А между тем самое появление на белый свет какого-то атамана, а главное, легенда о вольности, пущенная в публику при помощи газет, и эти неясные слухи и мечтания о каких-то самовольно образовавшихся общинах вольных русских людей, самовольно вступающих в политические связи с Абиссинией, самовольно воюющих с итальянцами, - все это полуфантастическое, недостоверное на деле, почти неосязаемое и неуловимое, тем не менее несомненно показывает, что в русском обществе еще жив дух "удалых добрых молодцев", еще не замерла мечта о лодочках с вольными людьми-разбойничками и что жажда пожить и погулять на свете вне стеснения какими бы то ни было формами общежития еще довольно сильно в обществе, весьма уже похожем по внешнему виду на европейское.

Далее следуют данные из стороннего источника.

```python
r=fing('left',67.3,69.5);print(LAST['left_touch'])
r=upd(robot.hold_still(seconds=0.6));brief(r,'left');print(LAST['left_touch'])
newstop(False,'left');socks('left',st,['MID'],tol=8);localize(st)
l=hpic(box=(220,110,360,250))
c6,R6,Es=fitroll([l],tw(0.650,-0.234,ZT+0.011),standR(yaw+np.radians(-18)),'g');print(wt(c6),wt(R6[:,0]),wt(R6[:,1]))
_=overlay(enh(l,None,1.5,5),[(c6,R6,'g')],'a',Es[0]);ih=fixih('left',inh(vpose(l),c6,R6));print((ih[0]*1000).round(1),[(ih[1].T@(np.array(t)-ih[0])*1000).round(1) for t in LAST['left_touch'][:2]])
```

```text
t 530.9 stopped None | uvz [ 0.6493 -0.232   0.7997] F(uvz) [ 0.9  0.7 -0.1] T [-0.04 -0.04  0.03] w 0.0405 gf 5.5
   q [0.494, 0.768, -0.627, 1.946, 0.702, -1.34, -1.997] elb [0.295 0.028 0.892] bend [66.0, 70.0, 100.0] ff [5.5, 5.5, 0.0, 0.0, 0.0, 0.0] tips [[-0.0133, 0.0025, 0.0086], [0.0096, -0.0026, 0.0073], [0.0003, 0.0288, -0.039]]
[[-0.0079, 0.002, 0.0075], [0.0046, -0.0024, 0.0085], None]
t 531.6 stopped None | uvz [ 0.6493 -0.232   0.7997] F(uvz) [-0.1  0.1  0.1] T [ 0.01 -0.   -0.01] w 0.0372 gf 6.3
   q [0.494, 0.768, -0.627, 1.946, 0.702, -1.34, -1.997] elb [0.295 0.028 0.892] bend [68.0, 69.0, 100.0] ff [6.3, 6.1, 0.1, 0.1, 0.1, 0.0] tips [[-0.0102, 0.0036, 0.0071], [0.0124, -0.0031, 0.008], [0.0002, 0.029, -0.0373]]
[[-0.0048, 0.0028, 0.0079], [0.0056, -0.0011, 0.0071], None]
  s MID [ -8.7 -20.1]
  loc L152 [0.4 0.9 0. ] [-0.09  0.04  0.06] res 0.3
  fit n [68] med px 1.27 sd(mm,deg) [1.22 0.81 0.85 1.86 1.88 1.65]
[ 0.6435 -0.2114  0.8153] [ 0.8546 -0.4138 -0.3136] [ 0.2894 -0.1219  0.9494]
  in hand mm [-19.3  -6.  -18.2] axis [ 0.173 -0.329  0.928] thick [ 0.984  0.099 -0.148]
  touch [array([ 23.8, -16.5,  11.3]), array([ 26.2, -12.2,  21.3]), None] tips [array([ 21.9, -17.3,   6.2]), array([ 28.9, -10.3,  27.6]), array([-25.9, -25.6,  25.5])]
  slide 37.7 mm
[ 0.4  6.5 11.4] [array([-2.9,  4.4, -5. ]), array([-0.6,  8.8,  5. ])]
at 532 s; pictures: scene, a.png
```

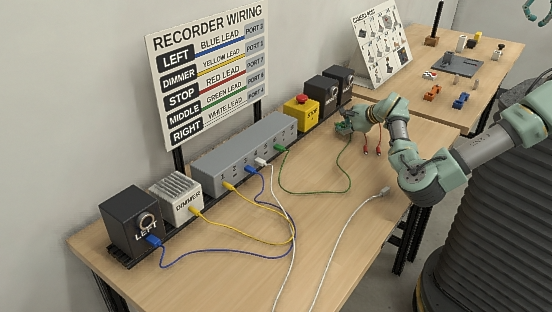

Очевидно, что в обществе нашем жива еще вольная казацкая фантазия, живо желание достигать своих жизненных целей помощью удалой казацкой уловки: притаиться, притвориться, выждать, подкараулить, броситься, "сцапать" и утащить, а потом уже пересмеять все это, всех и вся и с удовольствием наслаждаться плодами уловки в мирном и тихом уголке, за густыми камышами законных прав и преимуществ. И мне кажется, что не надобно идти ни в Персию, ни в Азию, ни в Абиссинию для того, чтобы с полнейшей ясностью убедиться, что "вольный казак"
жив-живехонек и казацкая уловка в житейских делах нашей обыденной жизни не только не дремала или не зеваха, но еще и дремать-то не думала.
На наших глазах "вольный казак" (иногда числящийся по весьма солидному рангу) не проморгал, например, той минуты, когда все черноморское побережье опустело после бегства горцев в Турцию, и захватил себе на льготных условиях не одну тысчонку земли за самую ничтожную цену и с десятигодовою рассрочкой. Захватить-то захватил, да потом и раскаялся земля попалась такая, над которой надобно так же кропотливо работать, как кропотливо работает женщина, вышивая в пяльцах узор, то есть нужно было обрабатытать каждый вершок, а этого вольный казак не любит и денег на обработку тратить не похотел, во-первых, потому, что у него денег нет никогда; во-вторых, потому, что ему именно деньги-то и нужны.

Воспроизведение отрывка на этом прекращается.